Direi che nel bene e nel male non ci sono ricette sicure. Certamente funziona l’esempio ed è vincente rispetto alle chiacchiere. Certamente la coerenza e la testimonianza personale vincono sui bei discorsi. Di sicuro ha ragione la Tamaro a ribadire l’importanza della memoria e della cultura quali antidoti per ogni dipendenza. Ma poi rimane comunque che ogni ragazzo, ogni essere umano è un mistero. Che l’educazione è una scommessa di libertà. Tu puoi chiamare, educare, accompagnare ma poi tocca all’individuo scegliere.

E allora forse più che stare sui valori generali, dovremmo conoscere di più i pensieri e le vita di ciascuno di questi ragazzi. Io non conoscevo Erika e non so cosa pensava. Magari, dall’al di là da dove mi guarda, vorrebbe dirmi che quello che le accaduto è stato solo uno sbaglio, l’eccesso di un momento. Conosco tanti detenuti che raccontano di aver commesso i loro delitti in istanti, od ore, di buio, di follia. Probabilmente l’altre sera per Erika la discoteca non era musica e divertimento ma sballo e alienazione. Magari è stata l’unica volta, magari era ogni volta così. Chi erano gli amici? Ne aveva? A scuola nessun insegnante si è accorto che qualcosa non andava? E a casa? Anche se andava tutto bene, Erika percepiva affetto, comprensione, vicinanza?

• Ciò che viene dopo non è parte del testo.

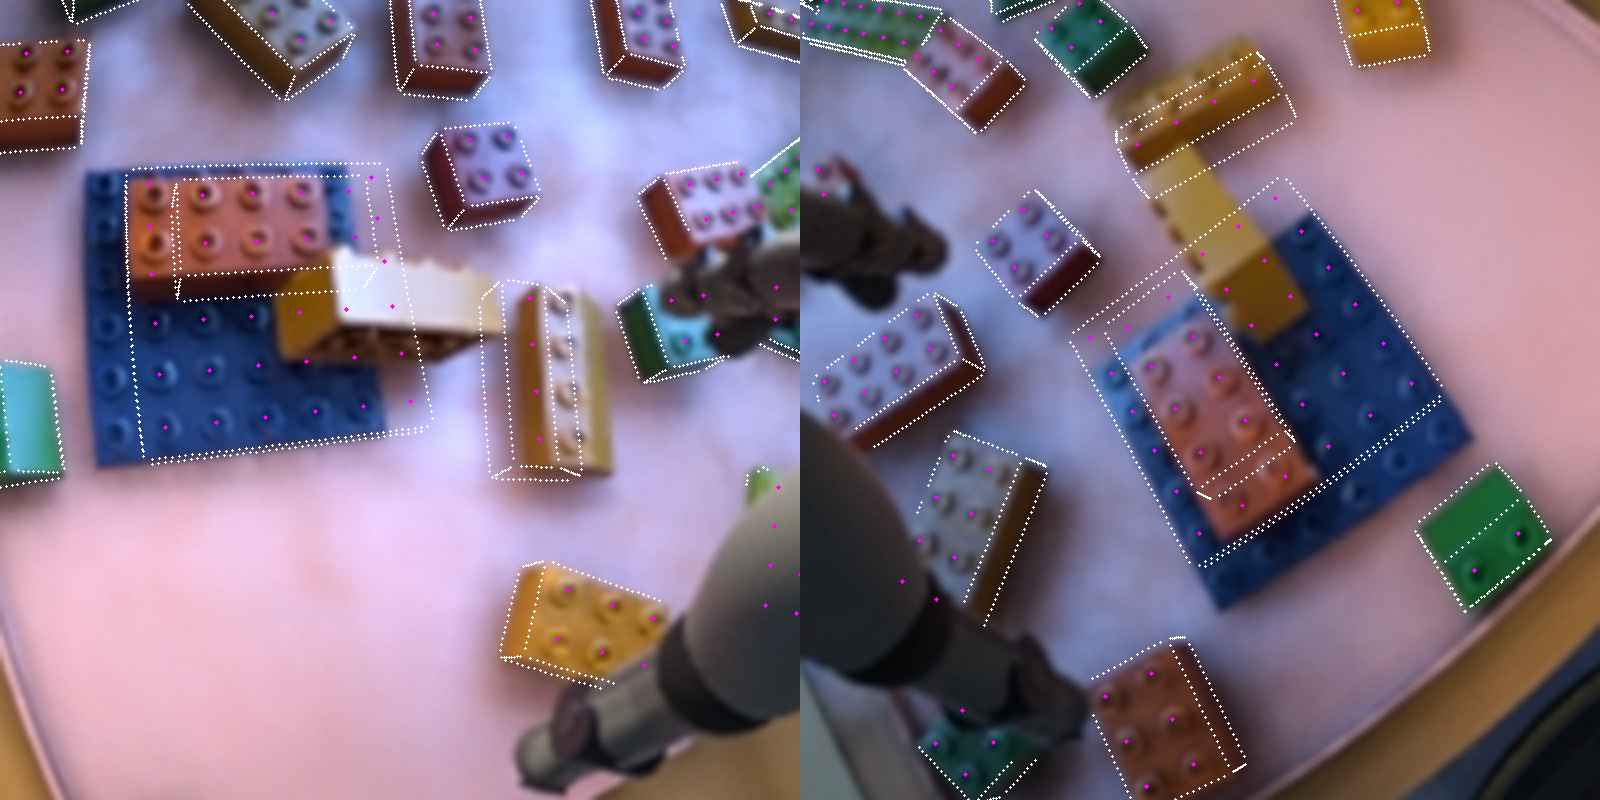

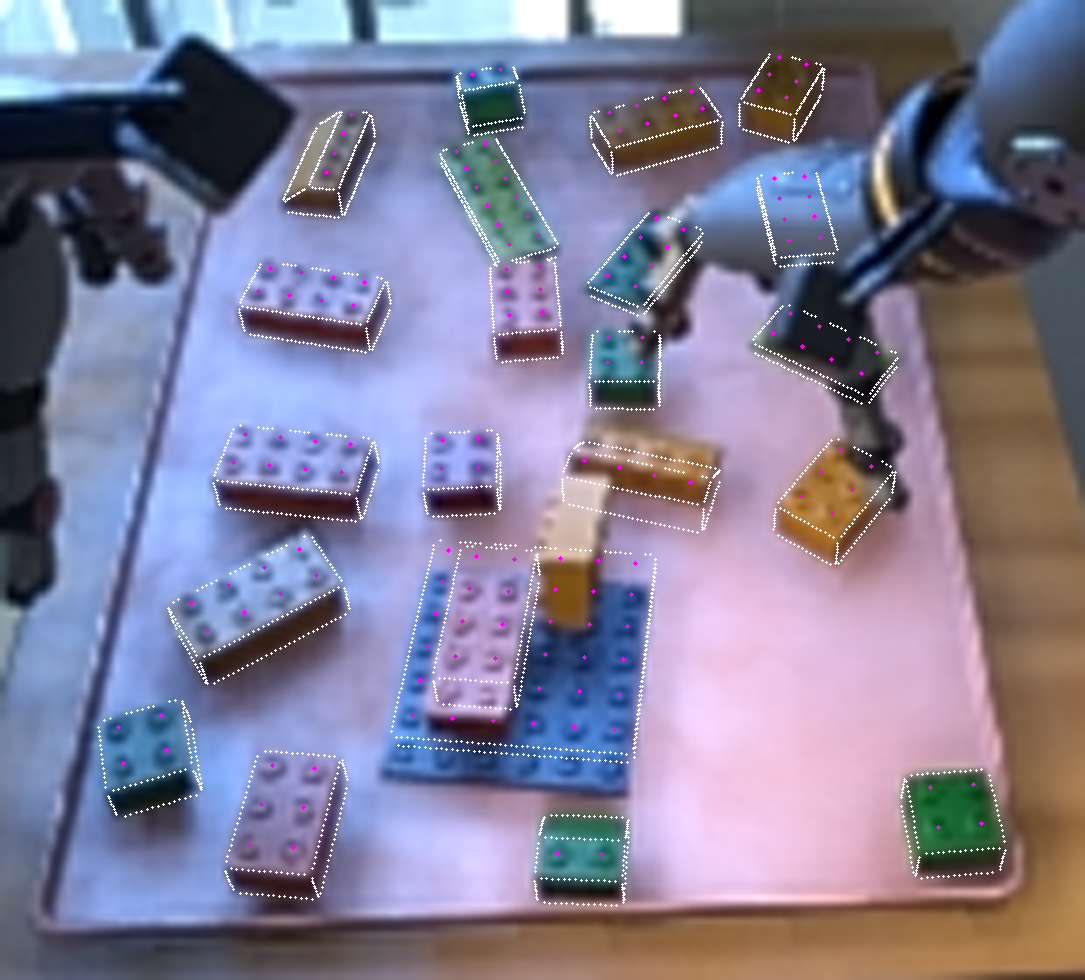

Sono queste le domande che ci devono provocare. E dobbiamo accettare che molte rimangano senza risposta. Magari potessimo dire che è tutta colpa del 68 o dei social o dei genitori. Purtroppo – o per fortuna – i conti, con gli esseri umani, non tornano mai. O, diciamo, tornano solo se a contare ci si mette Dio. E alla fine Erika rimane, in conclusione, un mistero doloroso per cui pregare e da custodire.